German Witchcraft
German Witchcraft
(religion, spiritualism, and occult)More than a hundred times as many witches were executed in Germany as were in England. Whereas England did not torture nor burn witches, Germany did both. Rossell Hope Robbins emphasizes the severity of the witchcraft persecutions in Germany by listing typical atrocities. In Wolfenbüttel in 1590, there were so many stakes erected for burning witches that the site looked like a small woods. In 1631, outside the walls of many towns and villages near Cologne stood numerous stakes with women bound to them and burned. At Neisse in 1651, the executioner built an oven and in one year roasted to death 42 women and girls, including children two to four years of age (witchcraft was believed passed on from mother to child or even from godmother to child). Over a period of nine years, this same executioner roasted over a thousand people.
The witchcraft scare actually was late arriving in Germany, as trials did not start until well into the sixteenth century. In southern France and elsewhere, trials occurred since the fifteenth century. However, Germany quickly made up for lost time through sheer brutality and ferocity. What really brought witchcraft—or the suspicion of it—to Germany was the Council of Trent in 1563, when the Jesuits set out to save Germany from Protestantism. The use of torture was prescribed by the law of the Holy Roman Empire, to which the states belonged. Through hundreds of laws and thousands of sermons, recognition that witchcraft was real was forced on the people. Just as the Dominican inquisitors had brought the idea of witchcraft into Europe in the preceding two centuries, so did the Jesuits establish its presence in Germany in the sixteenth and seventeenth centuries. Julio Caro Baroja says that although the Canon Episcopi continued to be quoted by some theologians of the sixteenth century, and they still looked upon Diana as the patron goddess of witchcraft, most books and trials of the period regarded the Devil as the prime leader of witches.

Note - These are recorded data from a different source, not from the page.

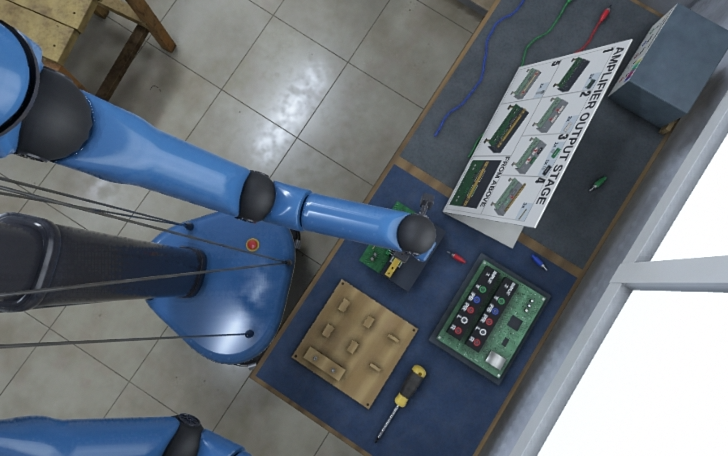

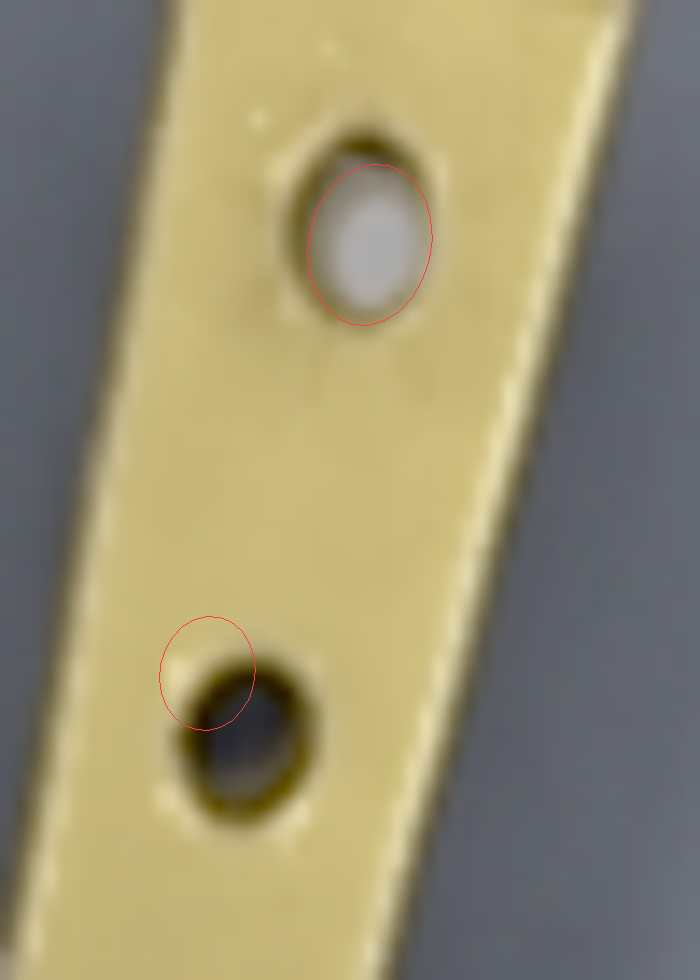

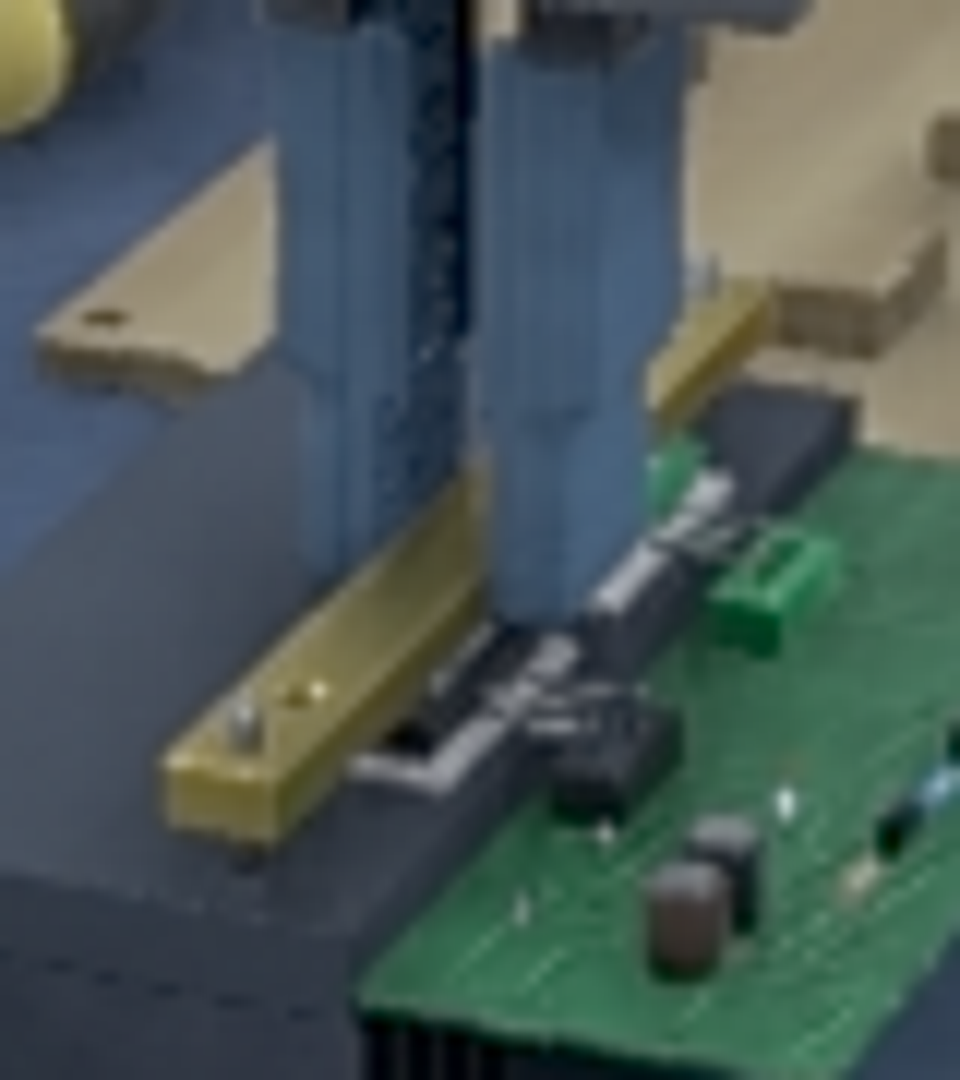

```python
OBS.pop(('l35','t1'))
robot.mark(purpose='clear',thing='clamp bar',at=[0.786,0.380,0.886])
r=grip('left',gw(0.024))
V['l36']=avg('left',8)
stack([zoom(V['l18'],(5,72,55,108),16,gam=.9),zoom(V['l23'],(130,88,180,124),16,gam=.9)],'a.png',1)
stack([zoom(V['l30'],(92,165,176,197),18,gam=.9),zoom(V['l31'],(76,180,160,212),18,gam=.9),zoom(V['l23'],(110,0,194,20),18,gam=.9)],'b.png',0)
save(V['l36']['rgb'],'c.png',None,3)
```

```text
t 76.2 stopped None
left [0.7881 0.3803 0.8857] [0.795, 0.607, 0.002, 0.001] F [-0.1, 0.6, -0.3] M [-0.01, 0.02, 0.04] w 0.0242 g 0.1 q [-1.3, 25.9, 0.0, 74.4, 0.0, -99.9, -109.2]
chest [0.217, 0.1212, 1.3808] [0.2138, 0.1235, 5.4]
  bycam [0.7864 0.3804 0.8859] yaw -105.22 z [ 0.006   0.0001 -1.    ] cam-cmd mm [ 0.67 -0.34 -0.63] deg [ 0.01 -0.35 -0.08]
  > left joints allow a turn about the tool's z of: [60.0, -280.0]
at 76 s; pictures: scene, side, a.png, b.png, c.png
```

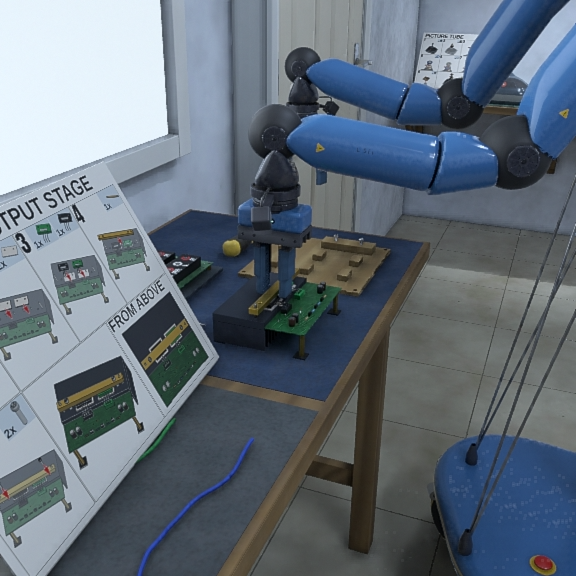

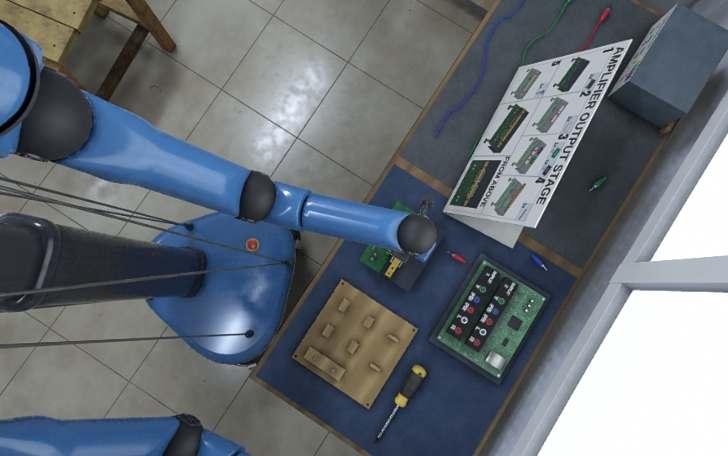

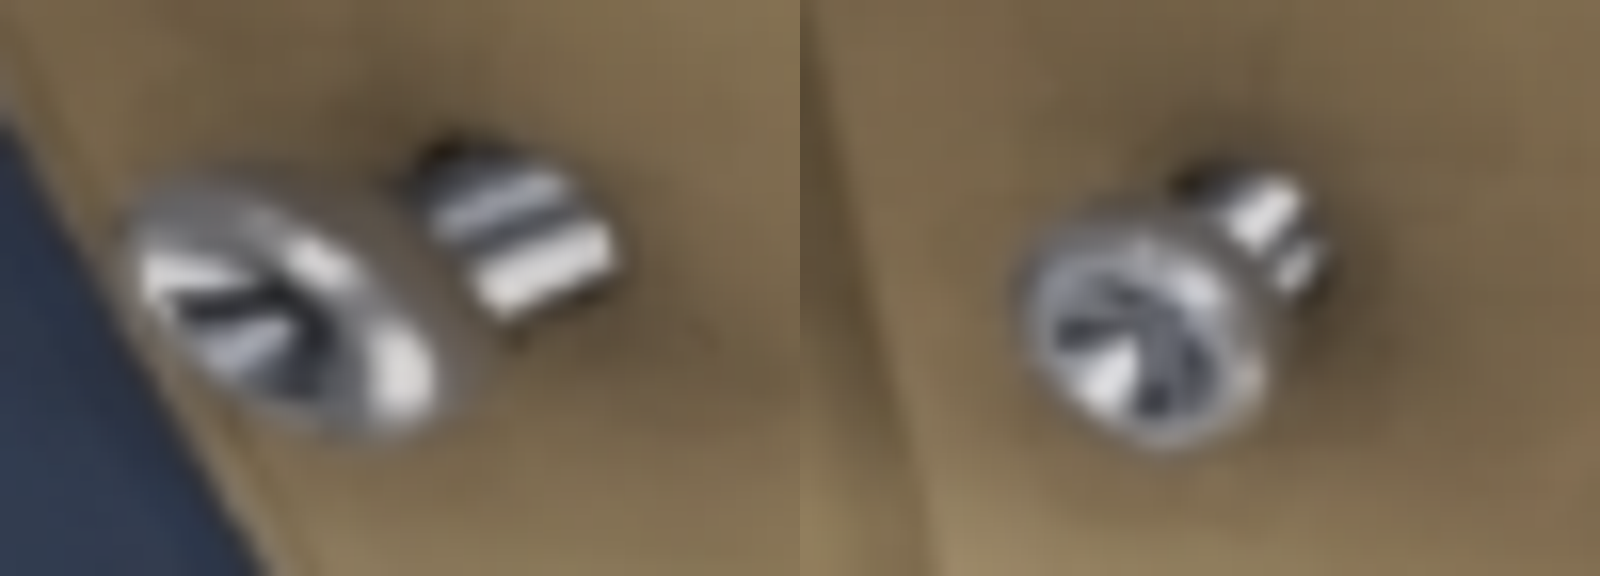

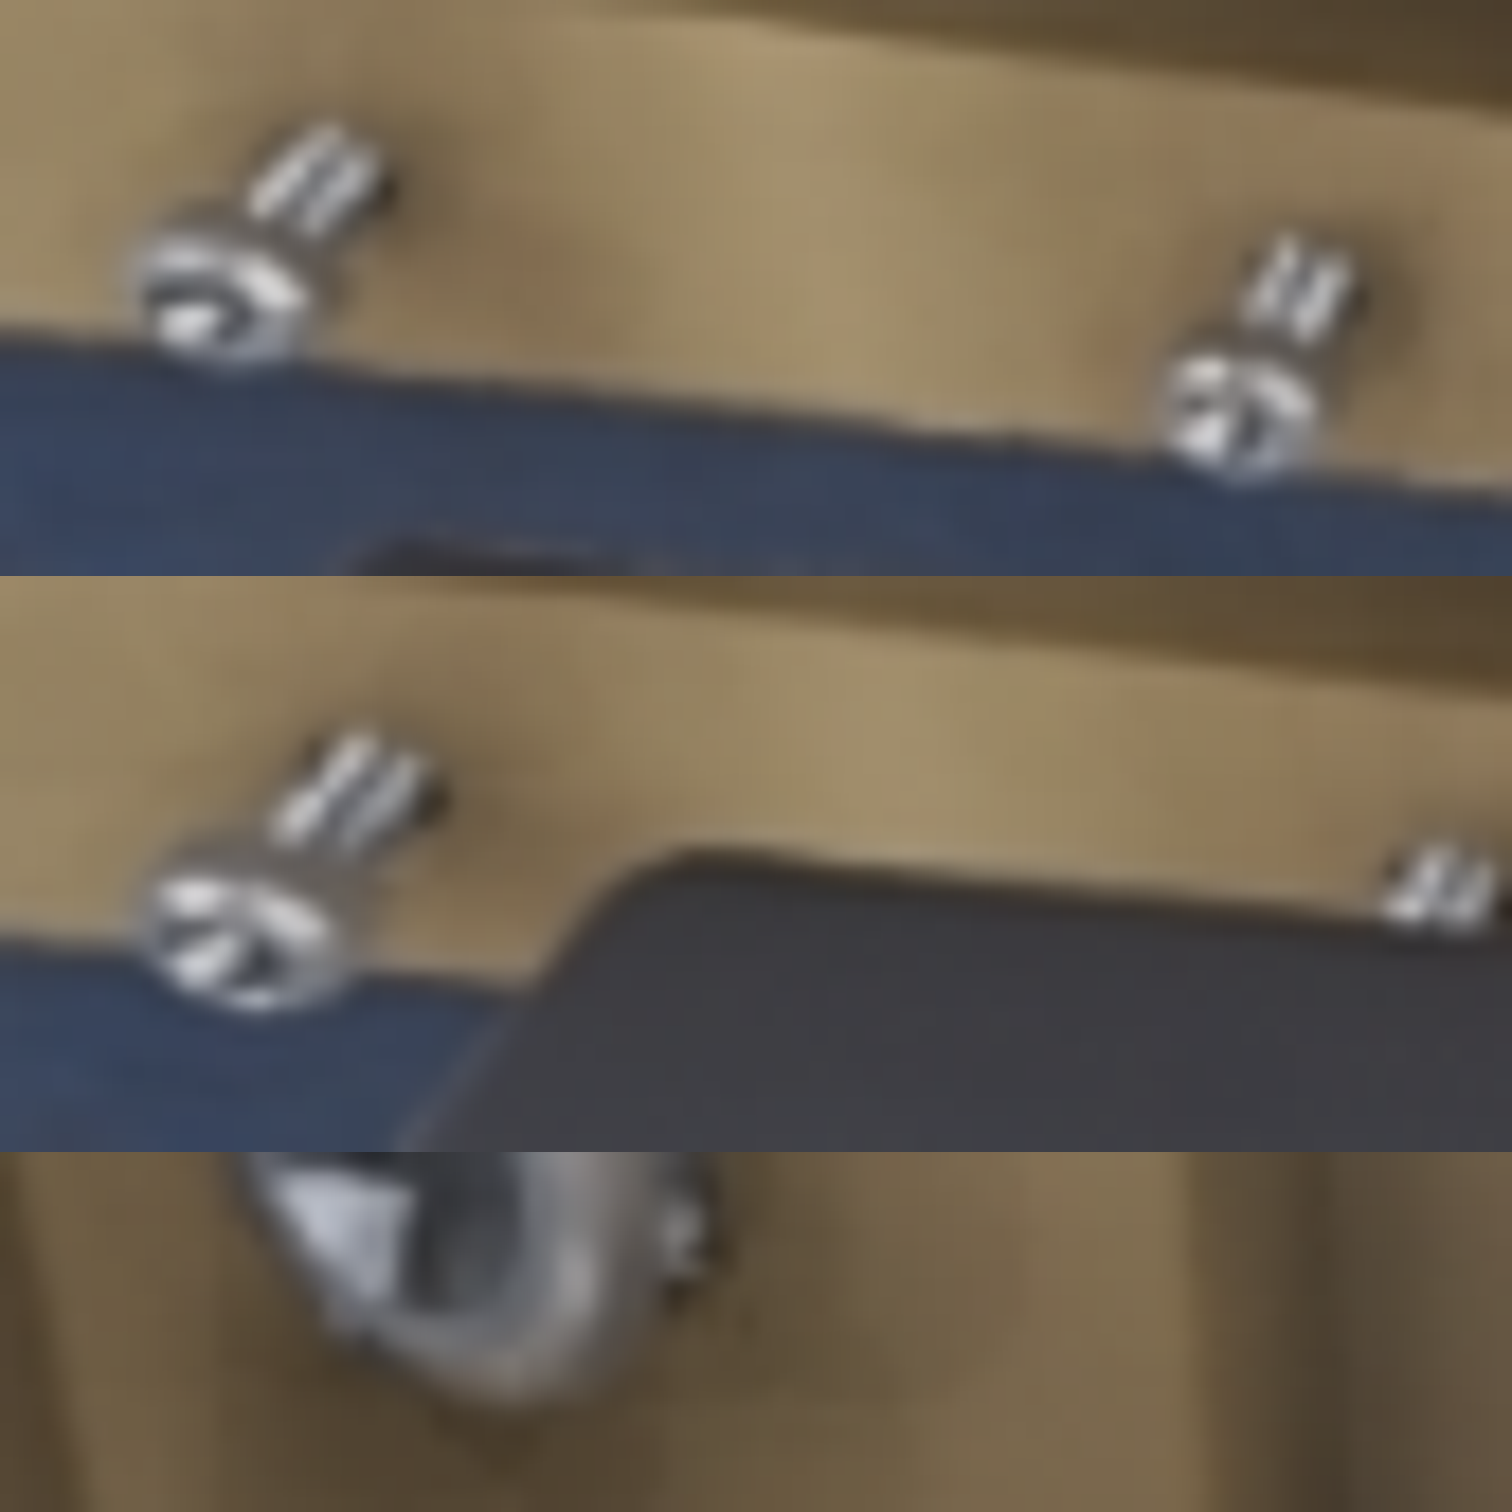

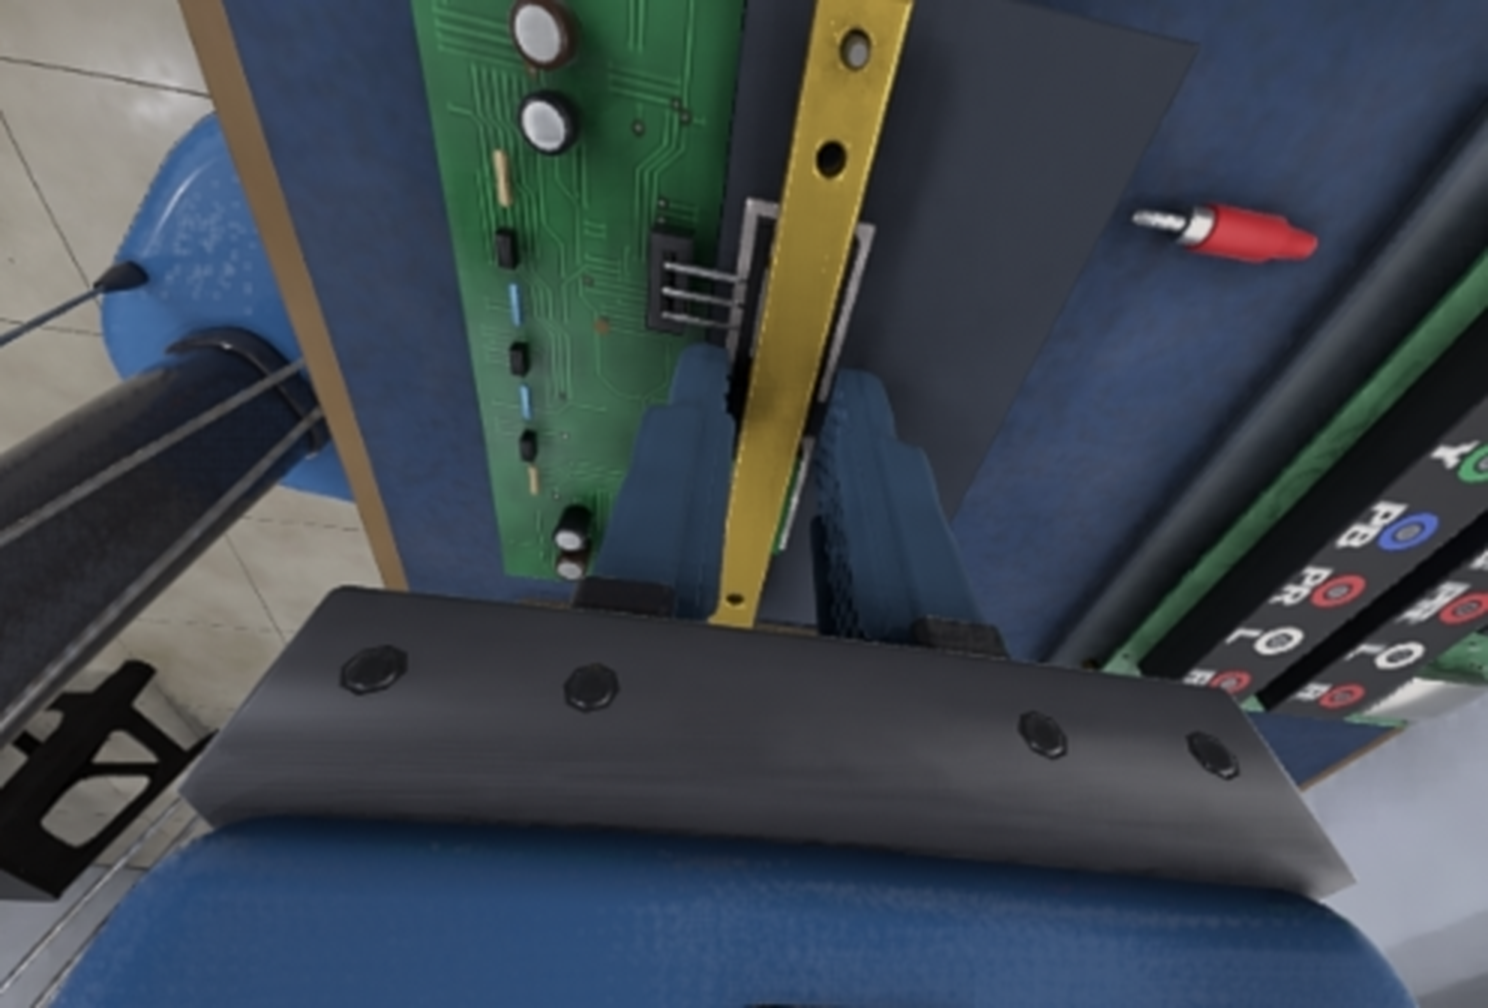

Godelman (Tractatus de magis, veneficis et lamiis, Frankfurt, 1601), a prolific author on the subject of witchcraft in Germany, said, "It is widely believed that all German witches are carried, on the night of the first of May, in the shortest time imaginable, to the mountain called Blocksberg and Heinberg, in the Brusteri region, having first anointed themselves. . . . They spend the whole night in feasting and jollity, dancing with their lovers." Blocksberg is the old name of the highest peak in the Harz mountains in Saxony (now East Germany); on many maps it is called Brocken. The First of May is the old festival of Beltane, or Walpurgisnacht in Germany, and it is a known date for witches' sabbats. Brocken is the scene of the sabbat in Goethe's Faust, which inspired many artistic renderings of the gathering, particularly by painters of the Flemish and German schools. In fact, in the middle of the eighteenth century cartographers showed witches riding broomsticks toward the mountain top when drawing maps of the region.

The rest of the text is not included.